De fietsendrager kan aan de aanhangerkoppeling worden bevestigd. Hij vervoert maximaal 4 fietsen met een maximaal totaalgewicht van 63 kg (maar max. 23,5 kg per rail, 17 kg op de extra rail).
De fietsendrager bedienen
- Open de fietsendrager door hem van bovenaf voorzichtig naar beneden te trekken:
- Beweeg de houders op de rails naar links of rechts om de fiets te bevestigen.
- Maak de riemen op de houders los om het gebruik te vergemakkelijken.

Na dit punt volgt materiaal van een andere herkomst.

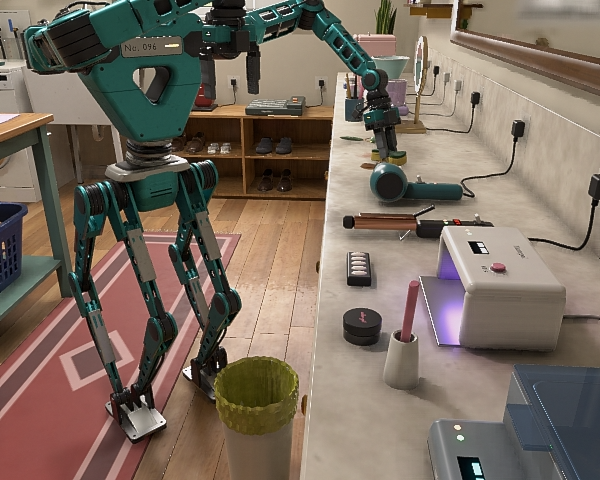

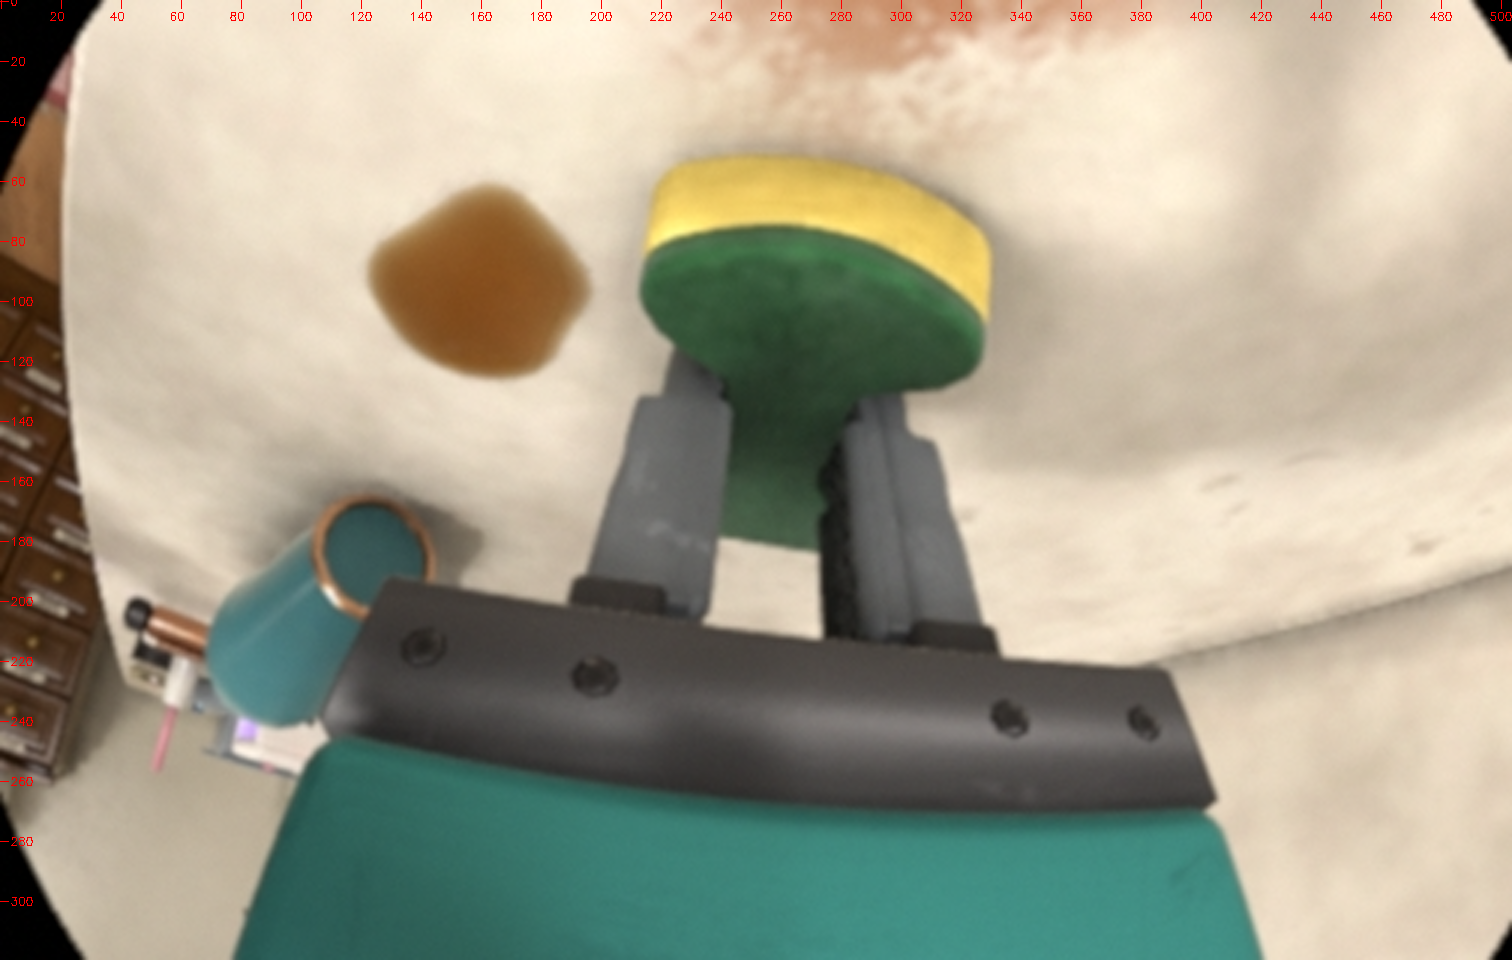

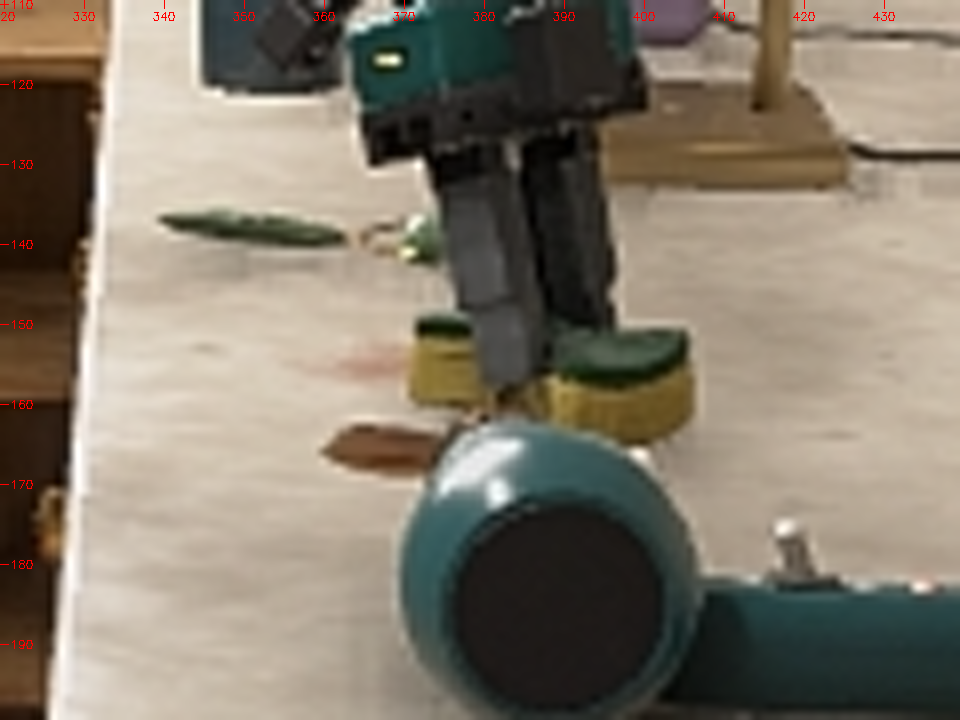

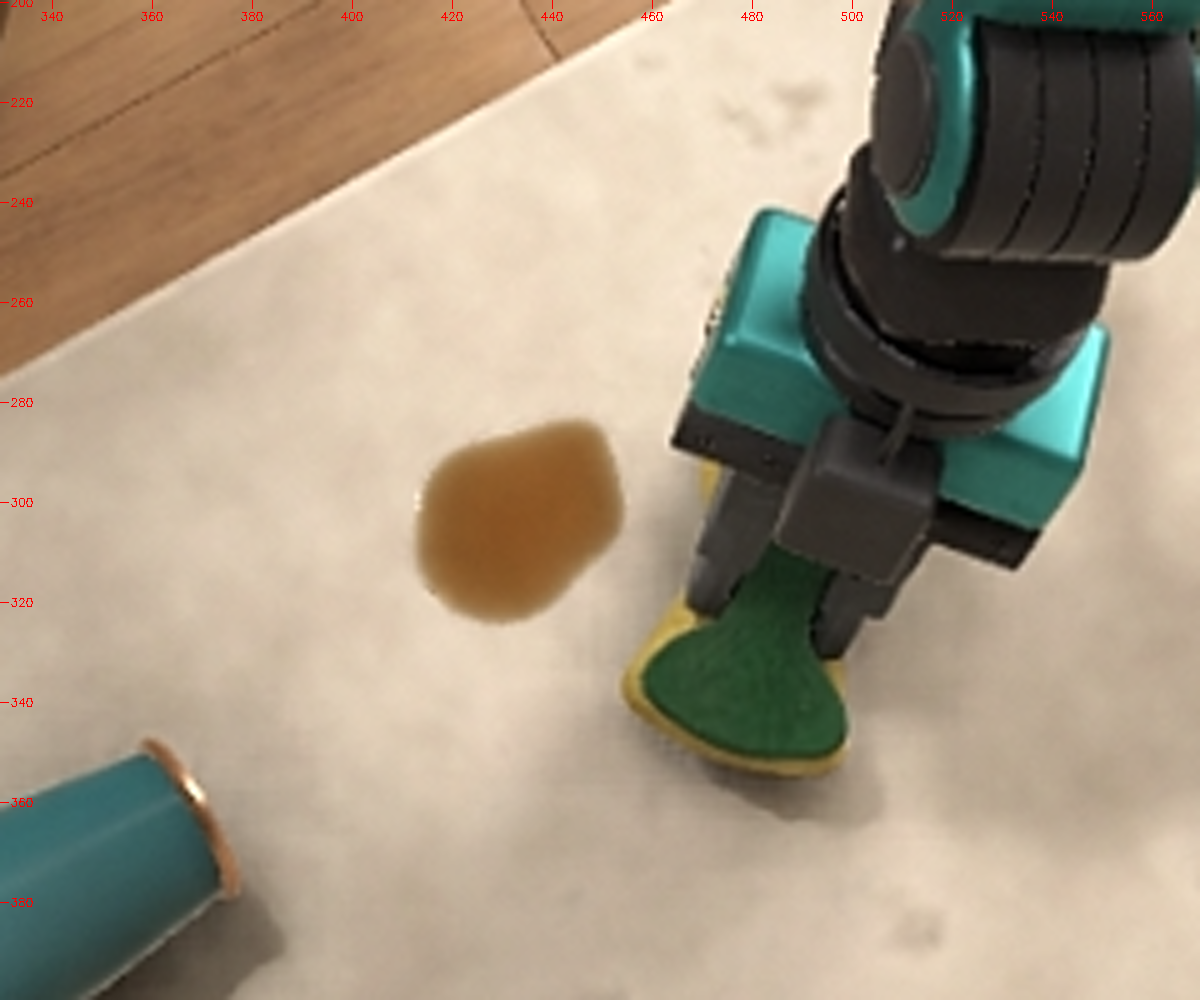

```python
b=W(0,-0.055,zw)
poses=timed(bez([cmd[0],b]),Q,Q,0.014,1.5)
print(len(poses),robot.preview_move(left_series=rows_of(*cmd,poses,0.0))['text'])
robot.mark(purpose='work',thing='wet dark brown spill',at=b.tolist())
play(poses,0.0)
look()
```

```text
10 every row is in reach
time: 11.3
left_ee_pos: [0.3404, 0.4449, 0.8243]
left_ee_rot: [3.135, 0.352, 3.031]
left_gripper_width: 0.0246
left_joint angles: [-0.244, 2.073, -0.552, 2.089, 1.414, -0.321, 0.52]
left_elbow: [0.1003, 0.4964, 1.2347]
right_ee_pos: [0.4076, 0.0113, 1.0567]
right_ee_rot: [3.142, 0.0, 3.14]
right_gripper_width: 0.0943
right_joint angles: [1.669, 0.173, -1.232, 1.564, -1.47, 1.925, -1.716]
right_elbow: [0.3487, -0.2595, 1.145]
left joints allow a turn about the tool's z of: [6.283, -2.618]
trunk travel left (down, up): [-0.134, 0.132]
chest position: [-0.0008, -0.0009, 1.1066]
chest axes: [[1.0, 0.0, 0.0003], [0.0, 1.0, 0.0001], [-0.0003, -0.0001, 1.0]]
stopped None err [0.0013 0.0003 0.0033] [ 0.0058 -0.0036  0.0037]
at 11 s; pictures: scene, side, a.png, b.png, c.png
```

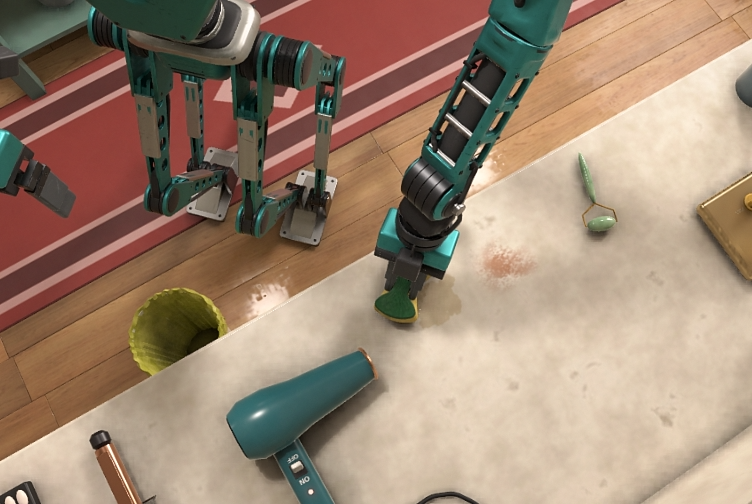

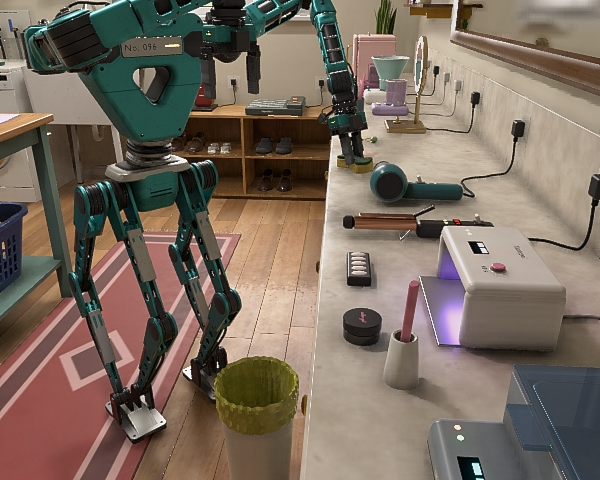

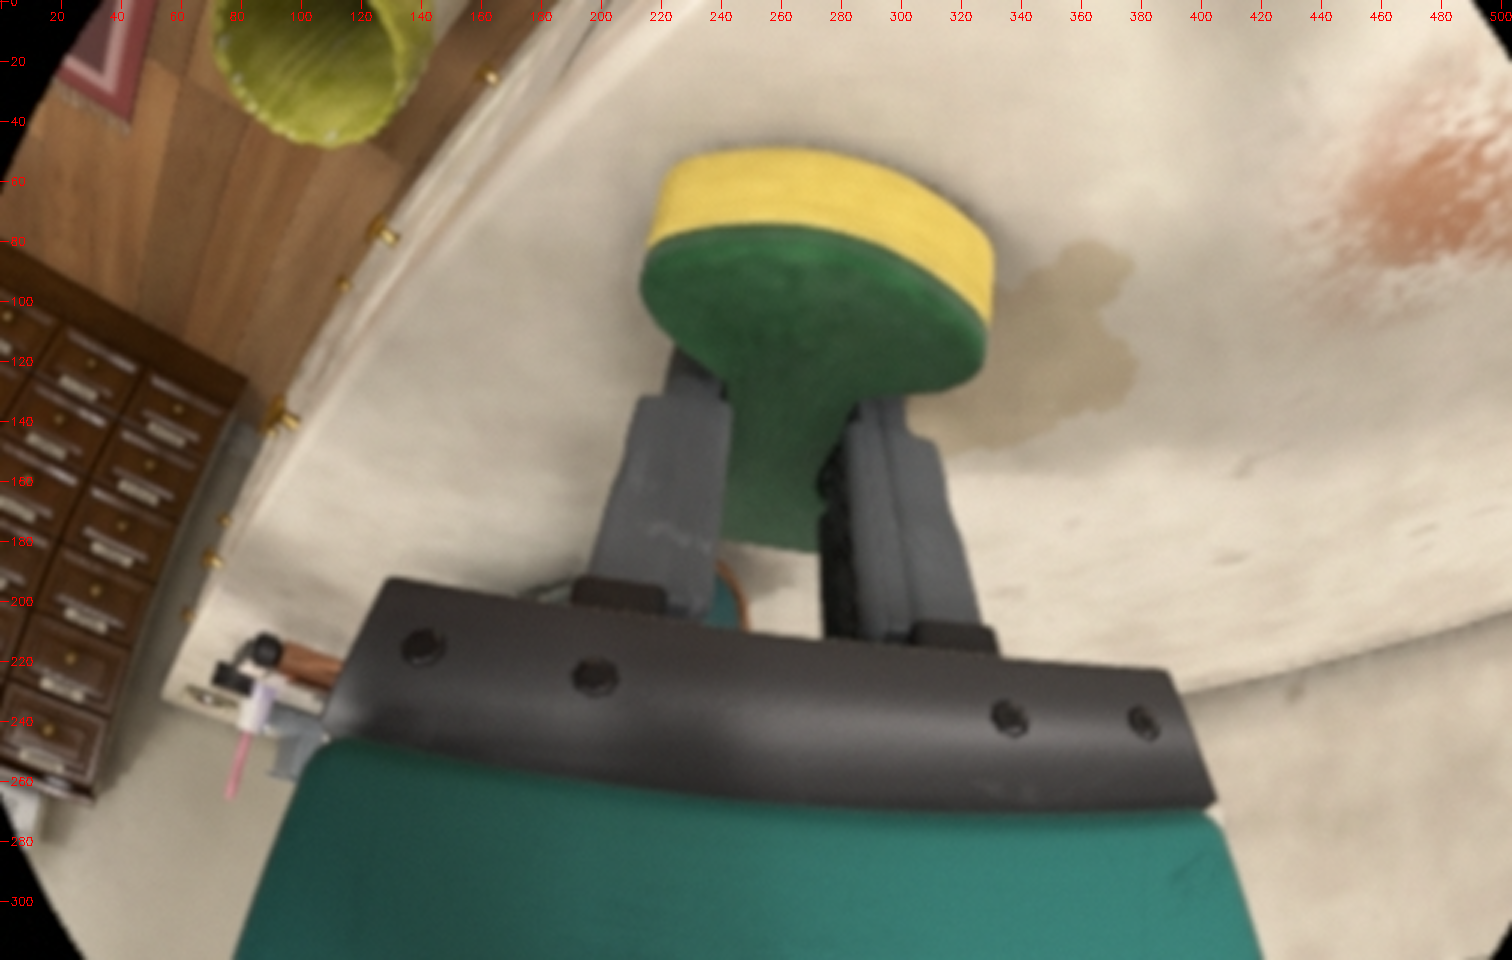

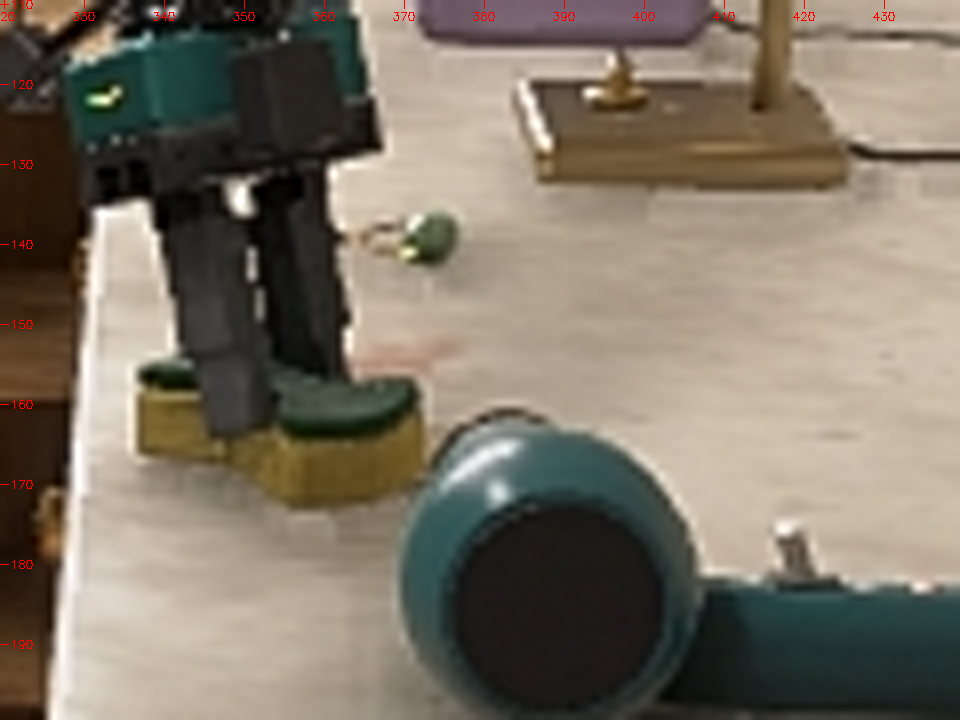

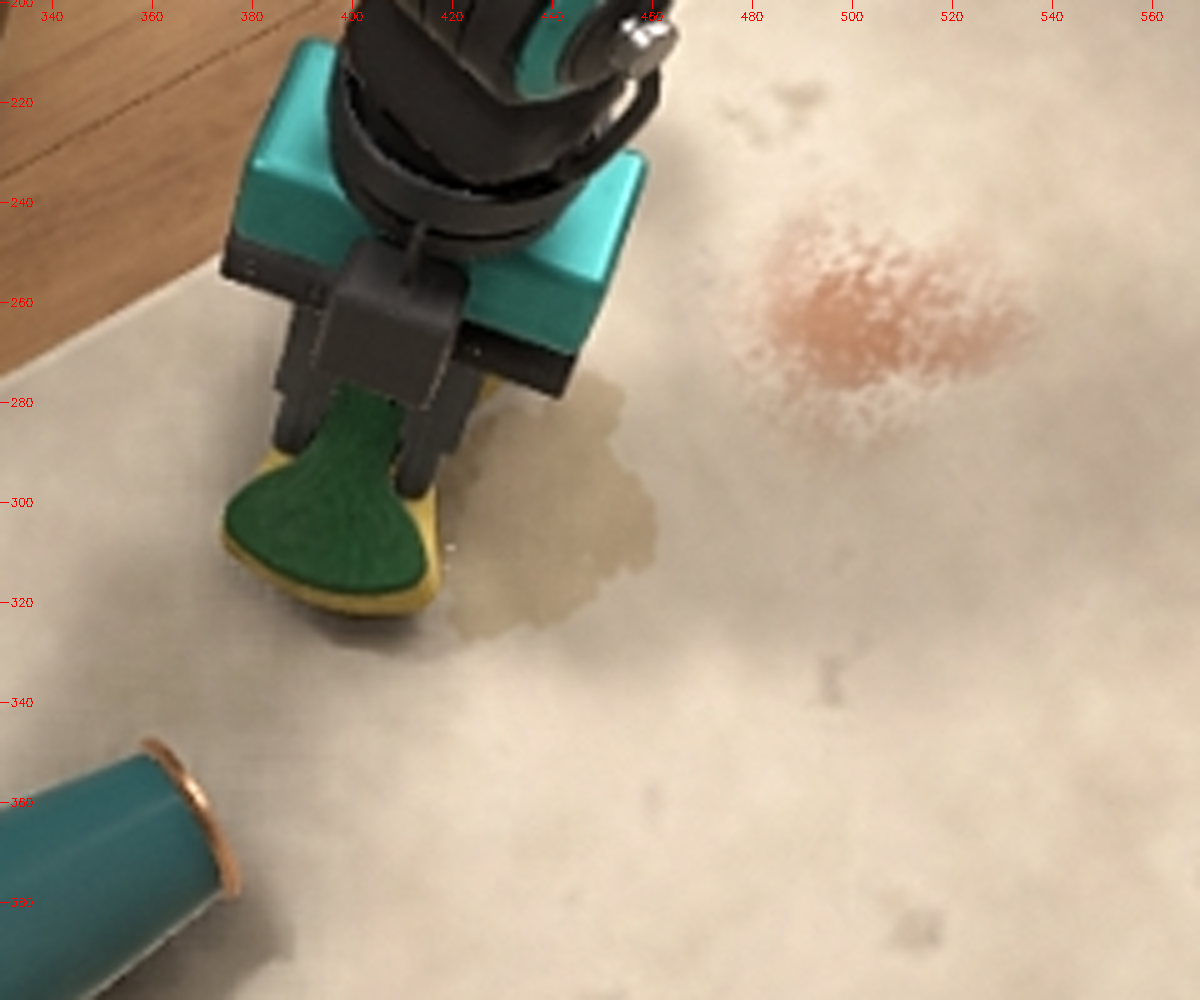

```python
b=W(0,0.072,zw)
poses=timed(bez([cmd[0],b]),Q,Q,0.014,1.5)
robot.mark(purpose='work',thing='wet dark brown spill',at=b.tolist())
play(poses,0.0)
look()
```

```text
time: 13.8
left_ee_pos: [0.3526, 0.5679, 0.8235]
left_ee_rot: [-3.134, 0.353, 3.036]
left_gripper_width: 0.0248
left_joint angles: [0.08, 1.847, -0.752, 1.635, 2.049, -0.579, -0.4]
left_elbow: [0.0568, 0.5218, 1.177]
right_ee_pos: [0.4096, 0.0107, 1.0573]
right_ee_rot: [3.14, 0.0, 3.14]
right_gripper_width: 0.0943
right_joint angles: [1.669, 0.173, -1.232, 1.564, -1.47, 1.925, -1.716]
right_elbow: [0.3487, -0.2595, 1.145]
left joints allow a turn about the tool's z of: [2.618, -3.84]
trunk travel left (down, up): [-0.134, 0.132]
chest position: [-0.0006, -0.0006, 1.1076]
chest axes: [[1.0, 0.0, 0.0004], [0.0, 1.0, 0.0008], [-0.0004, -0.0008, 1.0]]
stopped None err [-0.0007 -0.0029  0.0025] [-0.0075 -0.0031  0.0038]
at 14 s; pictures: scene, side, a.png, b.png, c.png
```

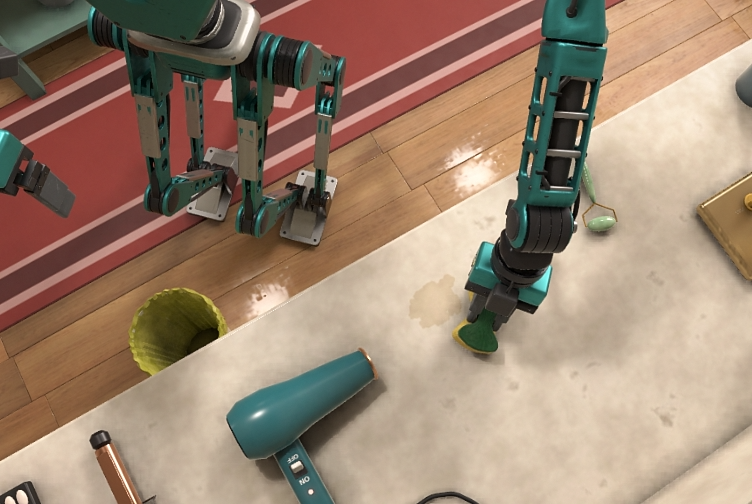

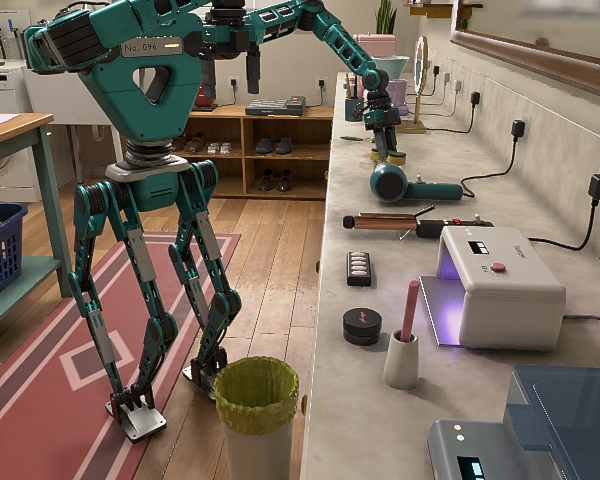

- Begin met het laden van de fietsen op de rails die het verst weg is. De zwaarste fiets moet het dichtst bij de auto staan.
- Bevestig de kortere arm aan de bovenkant van de eerste fiets en haal de spanbanden door de banden om de fiets vast te zetten. Pas indien nodig de positie van de riemhouders aan.
- Vergrendel de fiets met de meegeleverde sleutel (dezelfde sleutel past op alle sloten) door het sleutelgat in elke arm van de fietsendrager.
- Herhaal deze procedure als u meer fietsen wilt vervoeren.
- Om de bagageruimte te openen, schuift u het veiligheidsslot in en drukt u op om de fietsendrager te verschuiven:
Let op:
- De fietsendrager mag nooit met meer dan 63 kg totaalgewicht worden beladen.
- Open de bagageruimte voorzichtig als de fietsen gemonteerd zijn. De achterkant kan beschadigd raken!
- Let er bij het in- en uitladen van de fietsen op dat u geen krassen maakt op het oppervlak van het voertuig of op de ruit van de bagageruimte.